Chris_Johnsen@mindlink.UUCP (Chris Johnsen) (03/11/91)
What is the status of your program that translates or compiles executable IBM
binaries into 68000 assembly code? It sounded from your article that you were
not interested in pursuing this any further. If so, that's too bad. I've been
reading the postings on this subject and, as yet have not been moved to doubt
the viability of some form of translator/compiler. Would you be willing, for
the betterment of humanity, and for those inquiring minds that just want to
know, to release your program as a basis for further research in this quest?
I know that there are those that are more interested in compiler/translators
for various platform source executables other than the IBM, but you would help
any wishing to work in tangental directions with your source as well. By
inspecting your work closely others could greatly speed any development they
are entertaining.
For instance, Ray Cromwell (rjc@pogo.ai.mit.edu) writes:
Maybe we all should trying something like 'NetIBM'. What I mean, is like
Nethack, we should all participate in coding an IBM emulator. Each person might
post a small code segment (in assembler), the rest of us can compete optimize
it. I remember having a contest with some trying to optimize the 'size' of a
binary to decimal print routine, the final result was the code was reduced 300%
in size. (we kept passing the optimized source back and forth, each shedding a
few bytes.)
Please give this some thought. I, for one would be very interested in looking
over what you have thus far accomplished. Thanks for considering this idea.
A glass half filled with water is full; half with water, half with air.
Usenet: a542@mindlink.UUCP Phone: (604)853-5426 FAX: (604)854-8104
daveh@cbmvax.commodore.com (Dave Haynie) (03/12/91)
In article <1991Mar7.093149.18707@mintaka.lcs.mit.edu> rjc@geech.ai.mit.edu (Ray Cromwell) writes: > Why doesn't AMAX multitask? It should be EASY to run multiple copies >of the Mac ROM as a task (since its a rom, its mostly pure code, except >each task would need to alter where the ROM things the system memory is.) Without massive patching of the Mac ROM, I don't think so. The same reason you don't have more sophisticated multitasking on the Mac itself. You can't run multiple copies of the same Mac ROM code, since the code is not reentrant like Amiga code. Without some clever MMU tricks, I don't think you could easily relocate things such that several different copies of the ROM code could coexist. At least, you would expect Apple to have considered any of the more mundane tricks available on any 680x0 system. Apple does seem to have] decent technical folks, I doubt they missed any easy tricks... Via MMU, you could certainly get further. Multifinder didn't do that, since it would have required an MMU based system for any multitasking. I'm surprised Apple didn't work out anything like that for their MacOS-under-UNIX, though. >Does anyone know if IBM code uses self modifying code, or >jump tables? Self modifying code and other uglies are very prevalent in MS-DOS code. That's the main reason Intel went for a unified code/data cache for the 80486. Separate I and D caches with internal Harvard architecture (like the '030 and '040) can yield a much faster system, all else being equal. But that extra performance would not have been worth tossing out what was apparently a large portion of the MS-DOS programs out there. MS-DOS programs, more and more often, think they're the operating system. Every program is responsible for managing differences between CPUs, managing memory (beyond the 8088 model), graphics, etc. -- Dave Haynie Commodore-Amiga (Amiga 3000) "The Crew That Never Rests" {uunet|pyramid|rutgers}!cbmvax!daveh PLINK: hazy BIX: hazy "What works for me might work for you" -Jimmy Buffett
rjc@geech.ai.mit.edu (Ray Cromwell) (03/12/91)

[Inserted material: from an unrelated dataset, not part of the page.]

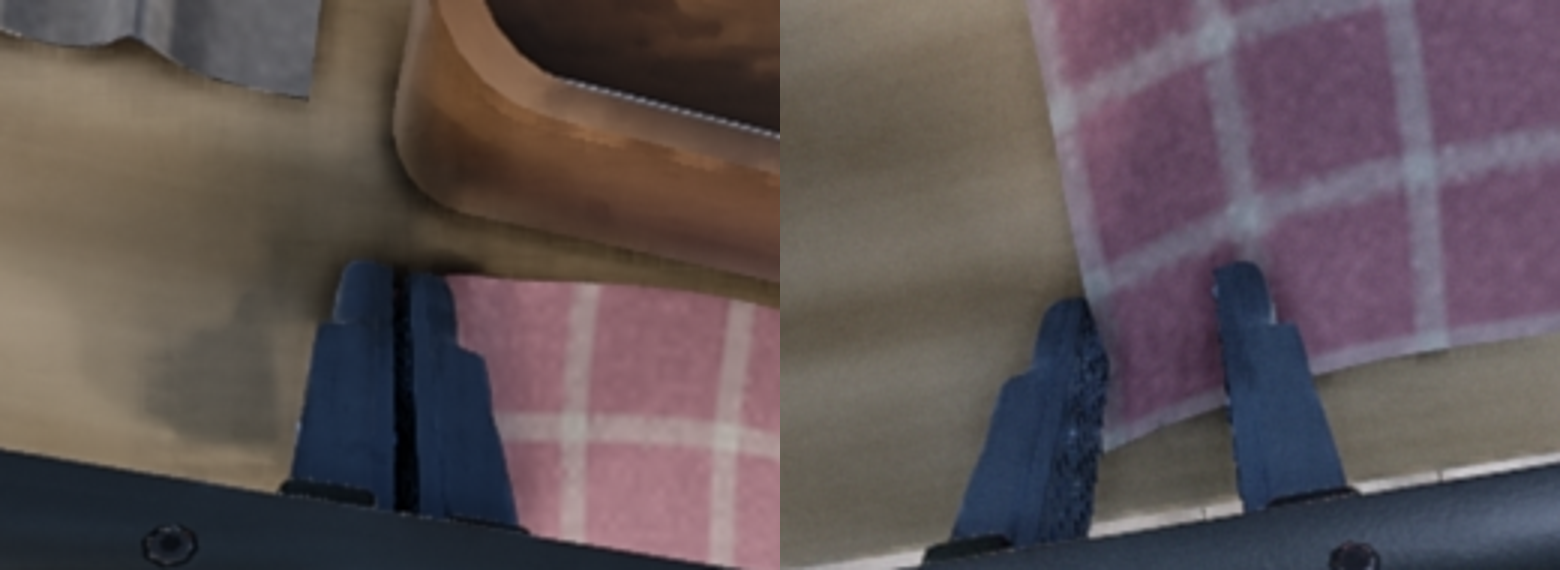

In article <19749@cbmvax.commodore.com> daveh@cbmvax.commodore.com (Dave Haynie) writes: >In article <1991Mar7.093149.18707@mintaka.lcs.mit.edu> rjc@geech.ai.mit.edu (Ray Cromwell) writes: > >> Why doesn't AMAX multitask? It should be EASY to run multiple copies >>of the Mac ROM as a task (since its a rom, its mostly pure code, except >>each task would need to alter where the ROM things the system memory is.) > >Without massive patching of the Mac ROM, I don't think so. The same reason >you don't have more sophisticated multitasking on the Mac itself. You can't >run multiple copies of the same Mac ROM code, since the code is not reentrant >like Amiga code. Without some clever MMU tricks, I don't think you could >easily relocate things such that several different copies of the ROM code >could coexist. At least, you would expect Apple to have considered any of >the more mundane tricks available on any 680x0 system. Apple does seem to have] >decent technical folks, I doubt they missed any easy tricks... > >Via MMU, you could certainly get further. Multifinder didn't do that, since >it would have required an MMU based system for any multitasking. I'm surprised >Apple didn't work out anything like that for their MacOS-under-UNIX, though. Well it's not a heavy loss if you can't make the Mac ROM resident, but why does AMAX have to take over the Amiga's operating system? The only thing that would make it really diffcult to run MacOS under AmigaDOS is if Mac code fiddles with absolute memory locations or the OS implements function calls as traps/interupts. I also wonder why readysoft used a special disformat for Mac disks instead of reading Amiga disks.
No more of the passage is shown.